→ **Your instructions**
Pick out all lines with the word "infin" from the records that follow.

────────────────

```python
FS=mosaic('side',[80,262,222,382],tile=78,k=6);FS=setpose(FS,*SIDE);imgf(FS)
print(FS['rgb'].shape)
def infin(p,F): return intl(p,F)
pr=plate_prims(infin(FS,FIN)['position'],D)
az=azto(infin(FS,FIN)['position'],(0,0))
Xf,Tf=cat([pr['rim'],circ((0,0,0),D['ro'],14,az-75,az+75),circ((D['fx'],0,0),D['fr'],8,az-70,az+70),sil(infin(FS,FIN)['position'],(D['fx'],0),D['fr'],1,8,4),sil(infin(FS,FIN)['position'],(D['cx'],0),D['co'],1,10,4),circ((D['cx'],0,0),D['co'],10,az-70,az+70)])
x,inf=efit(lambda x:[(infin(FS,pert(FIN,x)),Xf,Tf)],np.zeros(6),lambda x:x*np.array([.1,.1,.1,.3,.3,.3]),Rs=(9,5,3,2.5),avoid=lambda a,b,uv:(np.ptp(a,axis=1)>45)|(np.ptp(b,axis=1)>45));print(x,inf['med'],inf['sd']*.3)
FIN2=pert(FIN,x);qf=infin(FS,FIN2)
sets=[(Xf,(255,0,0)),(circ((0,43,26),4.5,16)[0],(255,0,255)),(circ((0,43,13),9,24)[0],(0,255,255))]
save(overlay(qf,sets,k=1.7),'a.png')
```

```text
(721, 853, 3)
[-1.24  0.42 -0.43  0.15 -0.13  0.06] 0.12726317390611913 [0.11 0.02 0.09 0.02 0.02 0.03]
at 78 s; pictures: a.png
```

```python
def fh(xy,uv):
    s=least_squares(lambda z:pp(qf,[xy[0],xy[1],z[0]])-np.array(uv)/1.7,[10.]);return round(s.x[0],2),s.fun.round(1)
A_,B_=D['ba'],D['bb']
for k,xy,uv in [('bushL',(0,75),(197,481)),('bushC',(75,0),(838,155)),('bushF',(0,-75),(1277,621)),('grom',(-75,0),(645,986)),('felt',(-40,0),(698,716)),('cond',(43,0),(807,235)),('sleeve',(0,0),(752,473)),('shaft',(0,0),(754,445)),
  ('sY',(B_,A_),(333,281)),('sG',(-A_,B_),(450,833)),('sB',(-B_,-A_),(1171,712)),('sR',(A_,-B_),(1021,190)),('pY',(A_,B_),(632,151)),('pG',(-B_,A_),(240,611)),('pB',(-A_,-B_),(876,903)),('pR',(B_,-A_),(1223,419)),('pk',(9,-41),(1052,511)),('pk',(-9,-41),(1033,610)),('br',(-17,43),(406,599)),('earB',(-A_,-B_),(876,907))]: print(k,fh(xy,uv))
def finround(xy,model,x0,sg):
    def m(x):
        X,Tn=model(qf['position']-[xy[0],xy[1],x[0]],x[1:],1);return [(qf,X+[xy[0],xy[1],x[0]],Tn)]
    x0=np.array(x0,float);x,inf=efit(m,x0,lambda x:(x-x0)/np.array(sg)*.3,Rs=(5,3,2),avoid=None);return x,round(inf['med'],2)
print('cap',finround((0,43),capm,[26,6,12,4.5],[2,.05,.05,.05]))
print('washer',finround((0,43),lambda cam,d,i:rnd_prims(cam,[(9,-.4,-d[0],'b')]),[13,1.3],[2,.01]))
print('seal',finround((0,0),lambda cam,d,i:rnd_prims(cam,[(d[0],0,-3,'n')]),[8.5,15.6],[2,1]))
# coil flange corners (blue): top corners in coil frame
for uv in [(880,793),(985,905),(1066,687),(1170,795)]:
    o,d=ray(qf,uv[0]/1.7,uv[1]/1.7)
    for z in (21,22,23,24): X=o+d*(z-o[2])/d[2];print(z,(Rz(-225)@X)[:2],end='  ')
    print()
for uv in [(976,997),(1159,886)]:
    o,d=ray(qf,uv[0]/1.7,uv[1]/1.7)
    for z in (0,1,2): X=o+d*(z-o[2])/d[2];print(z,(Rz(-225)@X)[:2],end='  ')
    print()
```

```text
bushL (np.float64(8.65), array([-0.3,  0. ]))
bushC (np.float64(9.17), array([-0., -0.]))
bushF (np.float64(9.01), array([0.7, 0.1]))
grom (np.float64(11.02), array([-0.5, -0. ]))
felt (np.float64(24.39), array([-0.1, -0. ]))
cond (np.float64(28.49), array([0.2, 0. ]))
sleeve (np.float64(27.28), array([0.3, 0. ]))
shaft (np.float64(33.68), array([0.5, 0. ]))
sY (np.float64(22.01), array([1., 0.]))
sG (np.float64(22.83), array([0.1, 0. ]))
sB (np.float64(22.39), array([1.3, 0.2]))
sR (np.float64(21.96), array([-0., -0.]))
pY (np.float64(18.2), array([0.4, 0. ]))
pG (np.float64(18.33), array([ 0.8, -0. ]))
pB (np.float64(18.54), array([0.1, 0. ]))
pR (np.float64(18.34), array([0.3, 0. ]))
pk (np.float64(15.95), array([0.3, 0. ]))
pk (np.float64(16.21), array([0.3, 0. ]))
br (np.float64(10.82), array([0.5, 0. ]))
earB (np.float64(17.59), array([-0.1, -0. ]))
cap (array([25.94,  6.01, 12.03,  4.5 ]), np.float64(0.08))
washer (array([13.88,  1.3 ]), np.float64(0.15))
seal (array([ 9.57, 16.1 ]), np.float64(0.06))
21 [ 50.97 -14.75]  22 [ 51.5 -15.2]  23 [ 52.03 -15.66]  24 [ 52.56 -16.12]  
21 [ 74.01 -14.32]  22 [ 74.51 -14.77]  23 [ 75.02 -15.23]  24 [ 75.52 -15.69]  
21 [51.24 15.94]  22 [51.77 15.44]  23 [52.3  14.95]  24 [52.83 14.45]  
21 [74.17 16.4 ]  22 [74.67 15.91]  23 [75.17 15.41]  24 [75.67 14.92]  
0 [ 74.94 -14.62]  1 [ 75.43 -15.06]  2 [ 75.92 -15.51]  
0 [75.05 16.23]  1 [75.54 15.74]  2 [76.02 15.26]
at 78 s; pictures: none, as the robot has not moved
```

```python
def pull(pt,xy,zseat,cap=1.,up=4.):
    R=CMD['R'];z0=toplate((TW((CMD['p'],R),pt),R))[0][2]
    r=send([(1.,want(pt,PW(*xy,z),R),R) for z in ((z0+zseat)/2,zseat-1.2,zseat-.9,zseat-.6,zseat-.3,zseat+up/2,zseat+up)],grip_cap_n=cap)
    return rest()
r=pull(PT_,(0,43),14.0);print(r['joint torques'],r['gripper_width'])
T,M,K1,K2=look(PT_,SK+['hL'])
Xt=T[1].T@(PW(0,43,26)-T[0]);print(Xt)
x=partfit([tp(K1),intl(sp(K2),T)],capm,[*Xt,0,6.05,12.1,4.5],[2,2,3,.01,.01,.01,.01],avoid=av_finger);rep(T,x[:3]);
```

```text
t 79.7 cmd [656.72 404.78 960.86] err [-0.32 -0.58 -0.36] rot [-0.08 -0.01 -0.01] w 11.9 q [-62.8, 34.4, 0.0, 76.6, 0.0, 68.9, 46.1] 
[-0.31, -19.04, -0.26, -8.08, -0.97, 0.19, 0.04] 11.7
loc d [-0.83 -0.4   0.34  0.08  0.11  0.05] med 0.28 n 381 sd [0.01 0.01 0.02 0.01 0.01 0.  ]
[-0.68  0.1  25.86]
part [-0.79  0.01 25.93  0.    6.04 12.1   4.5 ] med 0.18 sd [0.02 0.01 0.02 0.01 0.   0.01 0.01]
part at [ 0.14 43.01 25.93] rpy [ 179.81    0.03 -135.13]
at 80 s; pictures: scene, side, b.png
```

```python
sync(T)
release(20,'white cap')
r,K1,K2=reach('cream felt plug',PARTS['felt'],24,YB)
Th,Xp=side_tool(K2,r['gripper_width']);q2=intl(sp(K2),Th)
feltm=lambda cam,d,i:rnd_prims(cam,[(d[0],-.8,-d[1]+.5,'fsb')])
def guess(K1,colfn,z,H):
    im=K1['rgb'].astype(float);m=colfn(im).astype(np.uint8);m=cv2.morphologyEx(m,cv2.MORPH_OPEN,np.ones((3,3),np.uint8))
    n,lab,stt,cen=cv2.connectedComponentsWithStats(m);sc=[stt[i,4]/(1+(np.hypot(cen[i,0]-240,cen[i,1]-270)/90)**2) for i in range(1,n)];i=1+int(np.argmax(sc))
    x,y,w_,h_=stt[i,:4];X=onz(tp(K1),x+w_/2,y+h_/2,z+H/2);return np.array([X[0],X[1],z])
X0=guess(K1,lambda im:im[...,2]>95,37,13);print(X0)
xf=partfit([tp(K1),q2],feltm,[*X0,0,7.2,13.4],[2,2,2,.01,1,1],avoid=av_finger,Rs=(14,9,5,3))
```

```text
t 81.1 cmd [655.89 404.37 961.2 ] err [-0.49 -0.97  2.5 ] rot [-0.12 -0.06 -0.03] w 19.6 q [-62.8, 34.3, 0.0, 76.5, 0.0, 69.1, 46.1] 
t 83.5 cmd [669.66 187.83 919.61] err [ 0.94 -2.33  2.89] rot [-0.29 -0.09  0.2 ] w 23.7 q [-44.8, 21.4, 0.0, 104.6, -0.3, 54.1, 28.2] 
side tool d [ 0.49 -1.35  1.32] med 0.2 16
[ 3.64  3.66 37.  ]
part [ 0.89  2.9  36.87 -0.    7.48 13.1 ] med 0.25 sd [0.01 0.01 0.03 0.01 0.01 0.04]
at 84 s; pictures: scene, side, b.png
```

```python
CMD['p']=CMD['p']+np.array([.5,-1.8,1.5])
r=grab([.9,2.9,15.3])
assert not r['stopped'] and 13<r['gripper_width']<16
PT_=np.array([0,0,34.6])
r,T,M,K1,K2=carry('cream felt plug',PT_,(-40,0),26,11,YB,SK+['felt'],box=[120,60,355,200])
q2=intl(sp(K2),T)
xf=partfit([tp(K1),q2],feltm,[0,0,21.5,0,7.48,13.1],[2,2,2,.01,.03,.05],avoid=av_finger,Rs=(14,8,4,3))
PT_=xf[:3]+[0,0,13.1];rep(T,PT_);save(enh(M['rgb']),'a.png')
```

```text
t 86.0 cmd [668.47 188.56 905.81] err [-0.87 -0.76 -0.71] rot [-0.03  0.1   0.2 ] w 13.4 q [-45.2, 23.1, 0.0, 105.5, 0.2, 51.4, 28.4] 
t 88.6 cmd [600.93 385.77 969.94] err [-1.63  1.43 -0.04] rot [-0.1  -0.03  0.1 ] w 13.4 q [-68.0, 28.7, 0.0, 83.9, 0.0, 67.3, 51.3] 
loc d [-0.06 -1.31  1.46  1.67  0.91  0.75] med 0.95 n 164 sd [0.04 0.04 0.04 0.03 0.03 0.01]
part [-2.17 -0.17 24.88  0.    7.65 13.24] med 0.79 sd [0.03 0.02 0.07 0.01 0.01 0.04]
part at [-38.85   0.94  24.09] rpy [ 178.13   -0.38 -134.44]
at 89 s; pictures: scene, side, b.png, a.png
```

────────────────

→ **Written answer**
def infin(p,F): return intl(p,F)
pr=plate_prims(infin(FS,FIN)['position'],D)
az=azto(infin(FS,FIN)['position'],(0,0))
Xf,Tf=cat([pr['rim'],circ((0,0,0),D['ro'],14,az-75,az+75),circ((D['fx'],0,0),D['fr'],8,az-70,az+70),sil(infin(FS,FIN)['position'],(D['fx'],0),D['fr'],1,8,4),sil(infin(FS,FIN)['position'],(D['cx'],0),D['co'],1,10,4),circ((D['cx'],0,0),D['co'],10,az-70,az+70)])
x,inf=efit(lambda x:[(infin(FS,pert(FIN,x)),Xf,Tf)],np.zeros(6),lambda x:x*np.array([.1,.1,.1,.3,.3,.3]),Rs=(9,5,3,2.5),avoid=lambda a,b,uv:(np.ptp(a,axis=1)>45)|(np.ptp(b,axis=1)>45));print(x,inf['med'],inf['sd']*.3)
FIN2=pert(FIN,x);qf=infin(FS,FIN2)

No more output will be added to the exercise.